Thursday, June 20, 2013

Jack the Giant Slayer

I don't know how to approach this review.  "Jack the Giant Slayer" is so bad that I just want to basically write that for the review: it is so bad.  That's it.

On the other hand, the experience was so baffling and brutally moronic that I feel the need to talk it out.  Like crisis counseling.

So that's what I'm gonna do.  Talk it out.  And like therapy, I'm going to address my issues one at a time.

Here goes:

1) If you're going to make a mega-budget, CGI extravaganza, then maybe try to have good CGI.  The giants (who are not just background or throw away villains, but major characters with plenty of close-up screen time) are especially bad.  The giants would look fine in some Dreamworks animated movie about "Jack and the Beanstalk," but here they are terrible.  It looks like a modern version (albeit set in olden times) of "Who Framed Roger Rabbit?"  The difference being that "Roger Rabbit" is supposed to have people interacting with cartoons.  Speaking of cartoons...

Just go watch this movie instead.  Seriously.

2) When it is convenient for the story, the characters obey the laws of cartoon physics.  People are crushed to death, stabbed, burned, etc. throughout the whole movie.  But Jack can apparently survive huge falls.  He first survives a 500+ foot fall not via primitive parachute or something clever.  No, he survives by hitting every branch on the way down.  He is unscathed.  Not just not dead.  He literally has no scratched, bumps, welts or anything to indicate that he essentially fell off the Space Needle.  Later, Jack, the princess, and a knight played by Ewan McGregor (I can't remember the character names and I literally just finished it!) are climbing down the beanstalk when it is cut down.  McGregor survives the fall of about 6,000 feet by landing in the water.  Jack and his lady friend land in a haystack.  This actually happens!!  They all walk away unscathed.

Pictured here: Nicholas Hoult as Jack

3) The jokes are awful and filmed in ways that do not convey a comedic moment.  Director Bryan Singer is pretty good at making dramas but his eye/ear/whatever for comedy is broken.  If you're looking for a night of laughs with the whole family, I hope you like farts and booger eating.

LOL!

4) The makers of this movie try to have their PG-13 cake and eat it too.  The editing is baffling.  There are scenes of plot-necessary death that don't necessarily need to be shown, but the film cuts away from them before the implied action of that death.  So, when Stanley Tucci stabs an good-hearted monk to establish his bad-guyism, we get no indication that he did stab that monk.  Instead we get Tucci with a knife and he flinches.

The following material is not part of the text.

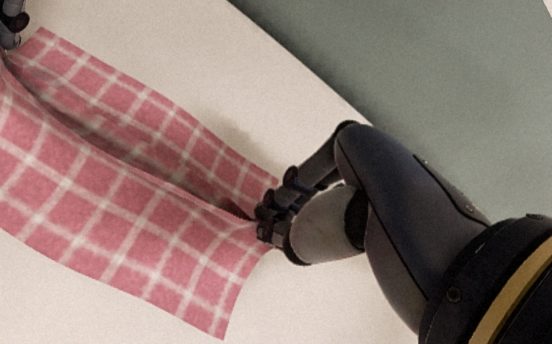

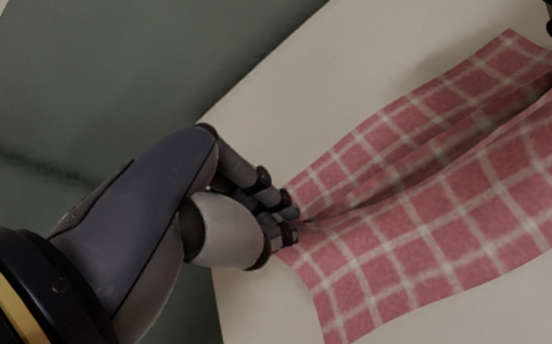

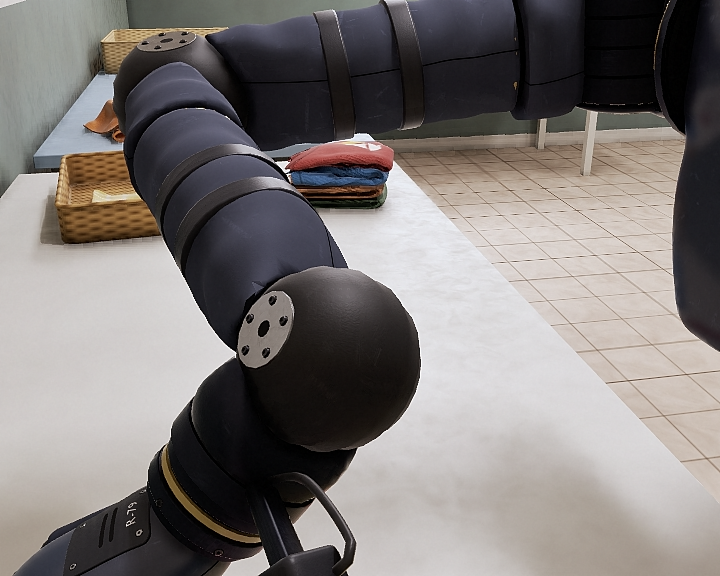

Cut to next scene.  If the monk was walking down a road later in the movie, it wouldn't seem at all out of place.  This happens a few other times too.  But when giants and soldiers need to crushed, burned alive, gored, or shot in the face with arrows, they show all that!

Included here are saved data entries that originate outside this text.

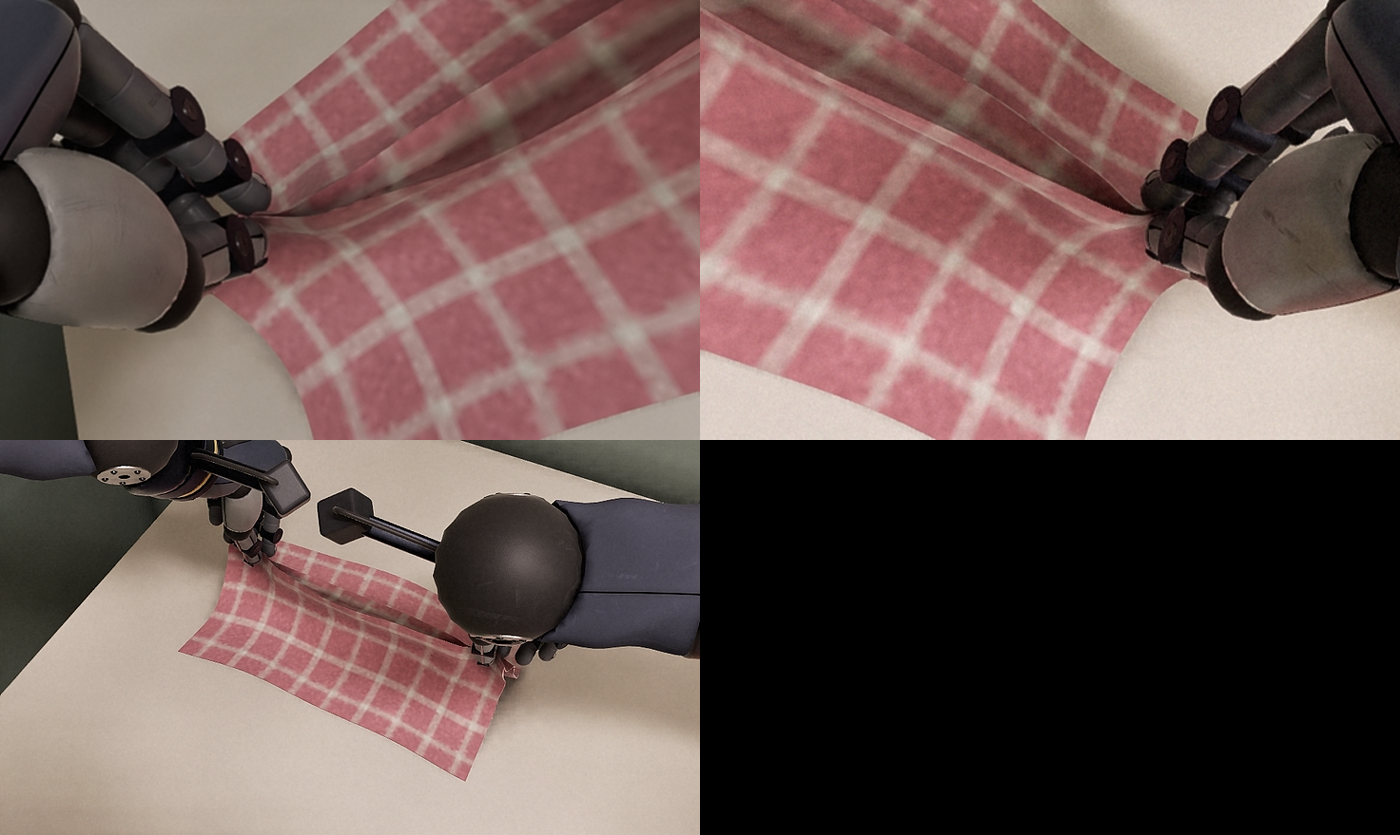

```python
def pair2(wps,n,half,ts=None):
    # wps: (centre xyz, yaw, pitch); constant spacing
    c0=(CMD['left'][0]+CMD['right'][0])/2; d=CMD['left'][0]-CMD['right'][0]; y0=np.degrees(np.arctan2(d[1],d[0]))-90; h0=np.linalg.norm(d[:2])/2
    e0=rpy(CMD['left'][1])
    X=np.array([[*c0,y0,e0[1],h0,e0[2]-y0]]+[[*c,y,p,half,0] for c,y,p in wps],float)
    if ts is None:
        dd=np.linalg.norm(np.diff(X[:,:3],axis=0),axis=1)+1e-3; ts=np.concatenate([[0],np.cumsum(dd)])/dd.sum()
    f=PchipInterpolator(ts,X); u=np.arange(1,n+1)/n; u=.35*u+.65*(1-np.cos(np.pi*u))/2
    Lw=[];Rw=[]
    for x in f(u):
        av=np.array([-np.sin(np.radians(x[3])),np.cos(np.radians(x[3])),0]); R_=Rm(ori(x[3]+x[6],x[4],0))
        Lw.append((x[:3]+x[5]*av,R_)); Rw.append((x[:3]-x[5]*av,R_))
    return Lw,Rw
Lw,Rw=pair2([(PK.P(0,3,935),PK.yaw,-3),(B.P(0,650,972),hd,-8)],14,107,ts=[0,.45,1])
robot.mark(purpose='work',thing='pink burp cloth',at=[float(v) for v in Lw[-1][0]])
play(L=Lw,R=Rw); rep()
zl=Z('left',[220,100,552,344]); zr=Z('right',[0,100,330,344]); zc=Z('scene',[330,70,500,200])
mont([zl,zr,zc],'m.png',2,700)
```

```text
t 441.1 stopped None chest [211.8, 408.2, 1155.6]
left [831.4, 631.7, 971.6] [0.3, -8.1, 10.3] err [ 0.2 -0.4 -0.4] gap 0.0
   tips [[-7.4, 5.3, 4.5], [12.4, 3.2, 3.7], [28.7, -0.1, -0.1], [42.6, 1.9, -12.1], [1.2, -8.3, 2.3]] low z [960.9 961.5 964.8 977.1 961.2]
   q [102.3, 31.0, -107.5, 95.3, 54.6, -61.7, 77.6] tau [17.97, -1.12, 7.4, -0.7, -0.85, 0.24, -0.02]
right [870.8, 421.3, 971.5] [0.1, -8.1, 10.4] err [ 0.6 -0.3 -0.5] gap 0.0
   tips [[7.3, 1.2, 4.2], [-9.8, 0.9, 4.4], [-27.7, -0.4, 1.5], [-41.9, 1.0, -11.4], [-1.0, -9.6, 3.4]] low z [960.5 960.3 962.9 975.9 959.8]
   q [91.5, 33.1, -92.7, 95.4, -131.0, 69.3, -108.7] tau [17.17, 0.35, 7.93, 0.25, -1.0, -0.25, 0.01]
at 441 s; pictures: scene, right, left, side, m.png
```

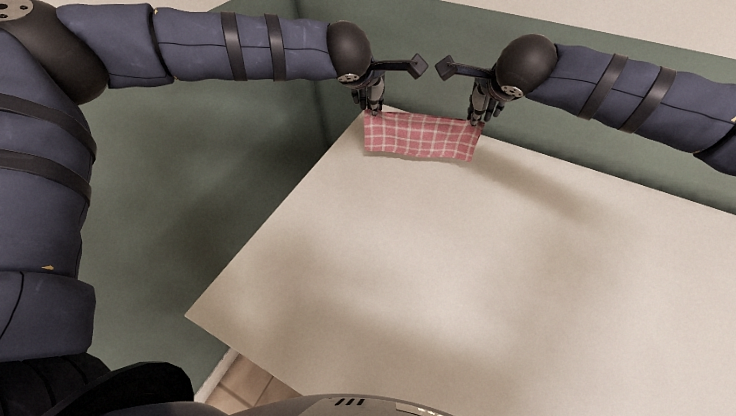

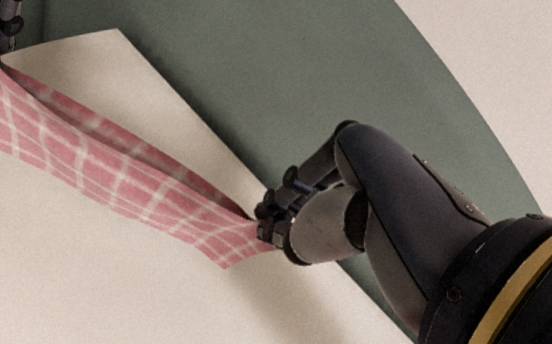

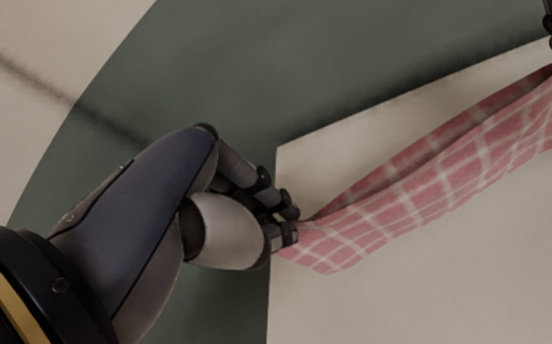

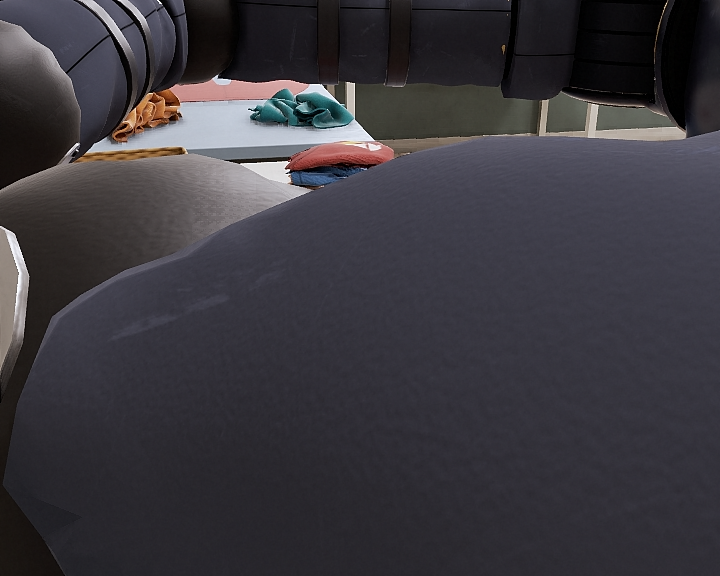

What does this even mean anymore?!

5) The characters are awful.  I would go so far as to say that there are no characters just people with names.  They do not grow or have anything in their history to press them forward.  Jack is shown in a prologue to be obsessed with a beanstalk/giant myth and a has a youthful desire to be a knight.  But I'm convinced that this minor backstory was added after completion of the film.  When Jack is older and is given the beans and told that they are ancient, magical beans, he has no friggin' clue what he's holding.  If that story had been the basis of his life, you'd think he would make at least a slight connection.  Also, he never looks up to the knights around him or aspires to be like them.  He only puts himself in danger because he has a crush on a girl.
 More dimensional than any character in the movie.

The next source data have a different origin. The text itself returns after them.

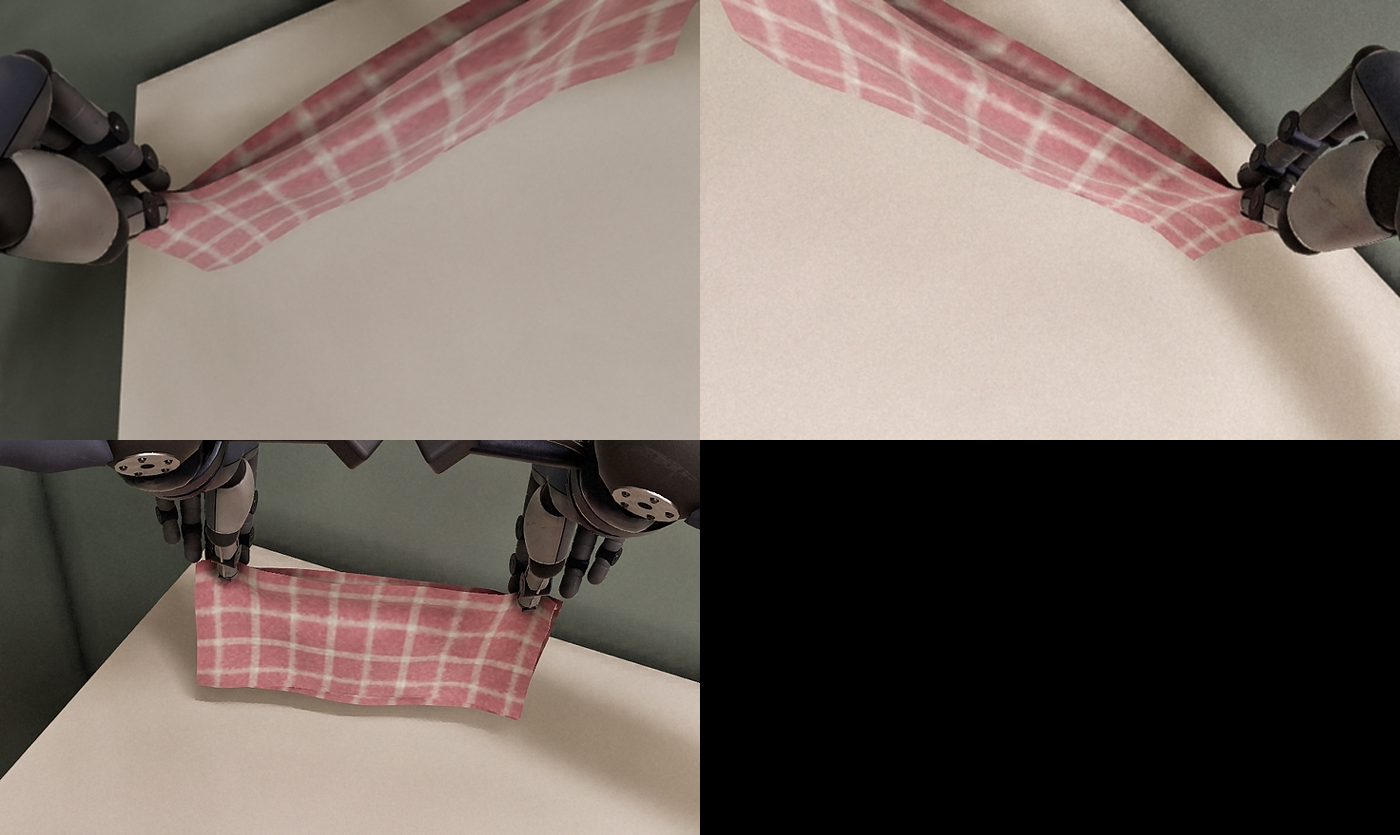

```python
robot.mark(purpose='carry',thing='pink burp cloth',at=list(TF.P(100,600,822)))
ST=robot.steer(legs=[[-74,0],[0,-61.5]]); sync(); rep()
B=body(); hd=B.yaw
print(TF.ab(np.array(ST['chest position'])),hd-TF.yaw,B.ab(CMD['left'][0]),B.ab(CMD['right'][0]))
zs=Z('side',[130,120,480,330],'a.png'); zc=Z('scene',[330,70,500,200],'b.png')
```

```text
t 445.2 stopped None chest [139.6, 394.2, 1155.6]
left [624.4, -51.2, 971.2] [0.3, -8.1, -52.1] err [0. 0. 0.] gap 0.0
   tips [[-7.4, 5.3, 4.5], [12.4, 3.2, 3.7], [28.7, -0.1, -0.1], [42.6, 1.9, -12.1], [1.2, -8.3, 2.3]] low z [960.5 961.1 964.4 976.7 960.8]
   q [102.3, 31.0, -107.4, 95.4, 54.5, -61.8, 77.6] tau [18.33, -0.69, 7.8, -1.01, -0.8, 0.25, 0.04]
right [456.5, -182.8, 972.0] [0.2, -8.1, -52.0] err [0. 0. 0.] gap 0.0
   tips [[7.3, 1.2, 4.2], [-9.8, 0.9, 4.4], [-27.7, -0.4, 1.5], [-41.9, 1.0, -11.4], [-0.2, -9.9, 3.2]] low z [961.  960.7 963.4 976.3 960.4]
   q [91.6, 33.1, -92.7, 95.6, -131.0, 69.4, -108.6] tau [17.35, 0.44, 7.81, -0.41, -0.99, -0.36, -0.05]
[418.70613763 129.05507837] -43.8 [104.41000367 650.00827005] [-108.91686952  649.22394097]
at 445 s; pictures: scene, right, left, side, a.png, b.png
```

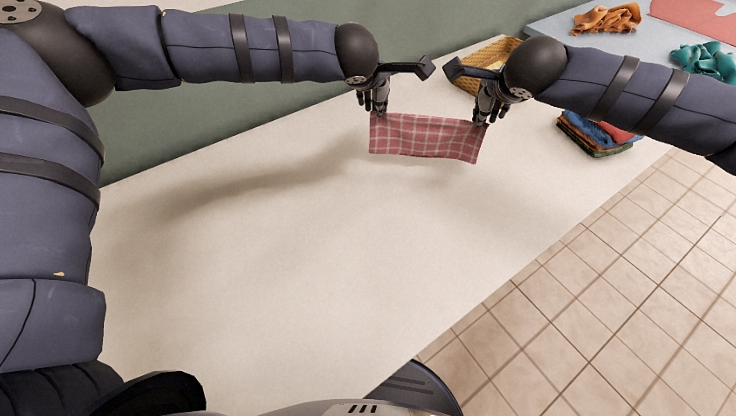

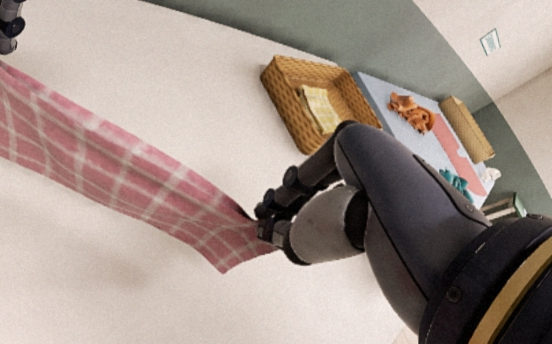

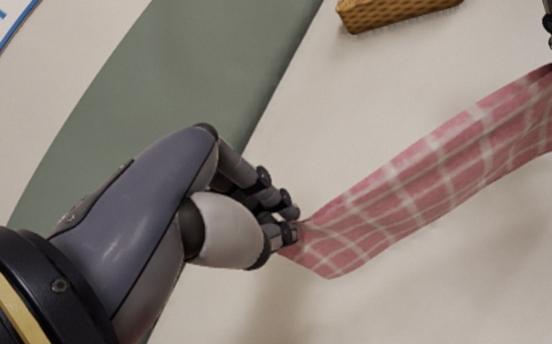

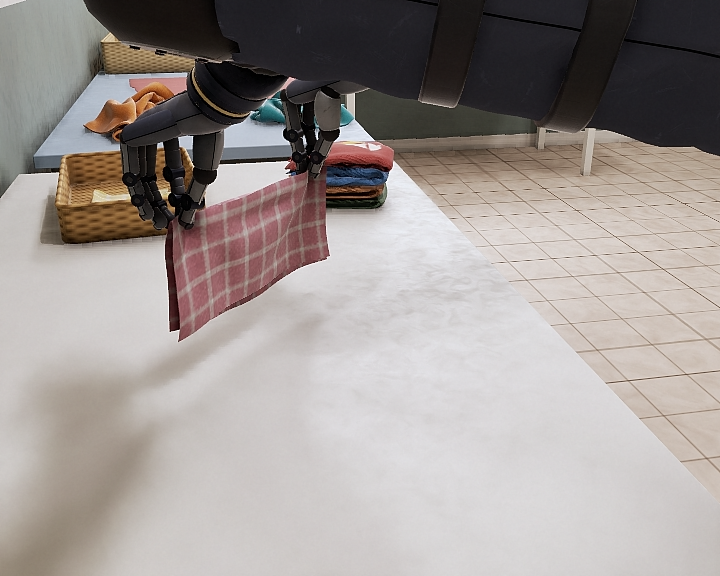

6) Brace yourself for plenty of awkward "action" shots that may have been cool in 3-D but at home in 2-D are just ugly.  In the theater, with your 3-D glasses on, these shots may have served as a momentary distraction from the turd burger of a film you paid $9 to eat.  But at home, they just add to the pile of suck that is "Jack the Giant Slayer."

Go ahead.  Take a bite.

7) Jack destroys the kingdom to save the kingdom.  No kidding.  He literally razes to the ground the very thing everyone is fighting to protect.  Jack, the hero of our tale, caused more destruction than all the giants combined.  Also, he only kills two giants.  The guards on the parapets, firing their fully automatic crossbows, killed more giants than that.  Jack is the worst hero imaginable.

Mission accomplished.

But on a positive note, I liked Ewan McGregor.  He seems to know that the movie is an idiotic 3-D mess, so he plays his part as big and goofy as possible. 

At the end of the day, I say run from "Jack the Giant Slayer."  Run and don't look back.  It's the kind of movie you rent to let the in-laws know they overstayed their welcome.  Just truly, truly retched.